Where have the murdered people gone?
published: Thursday | January 11, 2007


Melville Cooke

There should be fewer people walking on the streets. The parties should be noticeably less filled with swaying figures, dressed up in their best or undressed in their less, the lines of traffic snaking along Mandela Highway and on the Portmore toll road, as well as every major thoroughfare in the city during peak hour traffic, should be shorter.

After all, between January 1, 2005, and December 31, 2006, 3,000 persons were murdered in Jamaica. Add to that about 40 under two weeks gone into the new year and the police chief's prediction of a bloody election and the much vaunted 20 per cent reduction last year is as much cause for celebration as the Reggae Boyz beating Haiti 2-0 in their last match in the Digicel Caribbean Cup for this season.

It really, really does not make much of a difference.

With Jamaica's crushing murder rate over the past umpteen years (I remember what a bloodmark it was when the murder figure passed 1,000 for a year, topping the 1980 war election year figure), though, we really should see a difference in the population. Somewhere, somehow, there should be a noticeable difference in the number of people present.
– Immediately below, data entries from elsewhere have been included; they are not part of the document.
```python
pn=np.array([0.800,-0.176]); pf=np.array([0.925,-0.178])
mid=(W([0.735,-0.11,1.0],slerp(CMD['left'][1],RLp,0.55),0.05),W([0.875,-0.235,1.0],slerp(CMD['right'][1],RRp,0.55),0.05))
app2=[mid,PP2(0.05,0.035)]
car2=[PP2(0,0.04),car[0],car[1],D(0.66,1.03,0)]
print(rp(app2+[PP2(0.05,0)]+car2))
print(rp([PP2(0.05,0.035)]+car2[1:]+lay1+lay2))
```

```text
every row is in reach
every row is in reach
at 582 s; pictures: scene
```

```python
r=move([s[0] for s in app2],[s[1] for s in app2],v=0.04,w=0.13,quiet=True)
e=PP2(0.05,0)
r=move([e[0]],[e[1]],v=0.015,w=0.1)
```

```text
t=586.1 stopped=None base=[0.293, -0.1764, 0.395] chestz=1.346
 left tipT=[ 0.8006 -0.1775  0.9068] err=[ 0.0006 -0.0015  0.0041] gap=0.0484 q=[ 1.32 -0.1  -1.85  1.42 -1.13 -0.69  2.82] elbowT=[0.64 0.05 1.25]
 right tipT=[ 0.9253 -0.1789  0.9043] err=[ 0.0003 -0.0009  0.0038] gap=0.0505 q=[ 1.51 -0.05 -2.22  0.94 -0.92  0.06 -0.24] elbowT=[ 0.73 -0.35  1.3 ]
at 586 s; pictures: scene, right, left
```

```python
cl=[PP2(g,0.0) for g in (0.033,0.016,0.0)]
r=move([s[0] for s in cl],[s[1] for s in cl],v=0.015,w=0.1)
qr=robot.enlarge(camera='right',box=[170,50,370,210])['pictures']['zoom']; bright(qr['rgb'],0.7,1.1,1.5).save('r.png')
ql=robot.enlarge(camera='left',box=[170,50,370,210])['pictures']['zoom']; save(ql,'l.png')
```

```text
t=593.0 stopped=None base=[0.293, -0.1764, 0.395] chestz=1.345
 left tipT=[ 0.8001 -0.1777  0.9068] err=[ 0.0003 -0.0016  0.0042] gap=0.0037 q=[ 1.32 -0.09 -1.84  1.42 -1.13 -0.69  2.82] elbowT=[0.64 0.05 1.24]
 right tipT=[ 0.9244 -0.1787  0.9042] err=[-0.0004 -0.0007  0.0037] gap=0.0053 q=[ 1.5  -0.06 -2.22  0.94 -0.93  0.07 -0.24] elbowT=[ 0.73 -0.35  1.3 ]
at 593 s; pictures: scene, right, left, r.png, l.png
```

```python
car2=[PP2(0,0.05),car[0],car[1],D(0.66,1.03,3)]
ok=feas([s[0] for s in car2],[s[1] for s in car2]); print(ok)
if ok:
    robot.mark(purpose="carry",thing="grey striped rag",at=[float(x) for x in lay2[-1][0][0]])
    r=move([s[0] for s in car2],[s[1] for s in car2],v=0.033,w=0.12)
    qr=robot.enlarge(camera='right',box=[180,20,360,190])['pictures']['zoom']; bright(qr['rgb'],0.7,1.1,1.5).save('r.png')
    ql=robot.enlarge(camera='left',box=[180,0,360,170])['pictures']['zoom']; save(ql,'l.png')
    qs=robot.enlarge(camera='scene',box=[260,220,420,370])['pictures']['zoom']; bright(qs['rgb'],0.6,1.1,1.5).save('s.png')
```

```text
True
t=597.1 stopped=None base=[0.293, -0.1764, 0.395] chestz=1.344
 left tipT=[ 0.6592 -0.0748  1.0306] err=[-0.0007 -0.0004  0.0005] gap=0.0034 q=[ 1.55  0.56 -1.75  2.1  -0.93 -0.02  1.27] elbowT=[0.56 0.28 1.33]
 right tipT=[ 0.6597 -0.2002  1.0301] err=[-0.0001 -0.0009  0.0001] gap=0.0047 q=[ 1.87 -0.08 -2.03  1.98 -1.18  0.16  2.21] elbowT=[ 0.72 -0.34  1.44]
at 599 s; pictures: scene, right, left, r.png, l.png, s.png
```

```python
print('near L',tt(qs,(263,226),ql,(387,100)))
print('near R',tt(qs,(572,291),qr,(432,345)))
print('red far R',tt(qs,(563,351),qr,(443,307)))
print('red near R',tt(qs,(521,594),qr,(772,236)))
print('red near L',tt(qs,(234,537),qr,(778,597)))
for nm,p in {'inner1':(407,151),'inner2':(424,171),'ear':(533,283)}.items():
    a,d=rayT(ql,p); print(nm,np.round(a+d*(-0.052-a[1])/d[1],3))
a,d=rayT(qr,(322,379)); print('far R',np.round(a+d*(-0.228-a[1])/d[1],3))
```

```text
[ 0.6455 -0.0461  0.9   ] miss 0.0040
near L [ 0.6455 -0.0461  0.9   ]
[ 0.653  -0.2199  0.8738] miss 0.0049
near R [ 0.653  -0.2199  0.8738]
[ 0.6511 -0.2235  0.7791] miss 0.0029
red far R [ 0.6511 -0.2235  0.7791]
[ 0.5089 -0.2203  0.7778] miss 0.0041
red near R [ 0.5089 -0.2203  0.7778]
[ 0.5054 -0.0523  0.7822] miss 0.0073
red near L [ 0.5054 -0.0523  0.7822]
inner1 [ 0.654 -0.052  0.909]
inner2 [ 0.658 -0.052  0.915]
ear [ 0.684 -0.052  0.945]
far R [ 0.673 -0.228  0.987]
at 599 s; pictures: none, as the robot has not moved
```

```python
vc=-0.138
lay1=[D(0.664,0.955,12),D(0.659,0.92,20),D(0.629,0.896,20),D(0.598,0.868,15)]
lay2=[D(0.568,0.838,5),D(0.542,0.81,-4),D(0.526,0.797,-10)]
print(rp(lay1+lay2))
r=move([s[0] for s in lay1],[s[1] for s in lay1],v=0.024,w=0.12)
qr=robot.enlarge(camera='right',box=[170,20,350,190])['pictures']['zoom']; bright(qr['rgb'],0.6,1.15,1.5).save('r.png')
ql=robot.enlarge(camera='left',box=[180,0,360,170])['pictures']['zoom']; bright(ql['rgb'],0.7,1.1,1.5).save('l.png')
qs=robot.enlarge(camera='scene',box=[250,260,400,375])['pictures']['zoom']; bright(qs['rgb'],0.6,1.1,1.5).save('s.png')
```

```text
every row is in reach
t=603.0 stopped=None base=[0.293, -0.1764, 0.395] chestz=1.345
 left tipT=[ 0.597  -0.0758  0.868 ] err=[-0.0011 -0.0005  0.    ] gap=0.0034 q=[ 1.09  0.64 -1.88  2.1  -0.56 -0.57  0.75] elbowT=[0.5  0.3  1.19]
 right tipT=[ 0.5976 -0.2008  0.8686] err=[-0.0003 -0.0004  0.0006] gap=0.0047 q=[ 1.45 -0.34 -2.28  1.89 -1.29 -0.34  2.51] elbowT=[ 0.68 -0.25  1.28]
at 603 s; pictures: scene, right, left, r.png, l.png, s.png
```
But there is not. And I wonder, where are all the murdered people, including those killed in dubious shoot-outs with the police, gone? Where are the spaces left by their passing? We know the statistics, but where is the impact of their absence?

Middle class perspective

I write, of course, from a solidly middle class perspective (despite the hair), so someone living in the more murderous areas of the country, from 'Russia' in Savanna-la-Mar, Westmoreland, where five people have been murdered since the start of the year, to Rockfort in East Kingston and Norwood in Montego Bay, St. James, would have a far different perspective. They would be able to point to burnt out houses and death spots; they would be able to recall names instead of recite statistics.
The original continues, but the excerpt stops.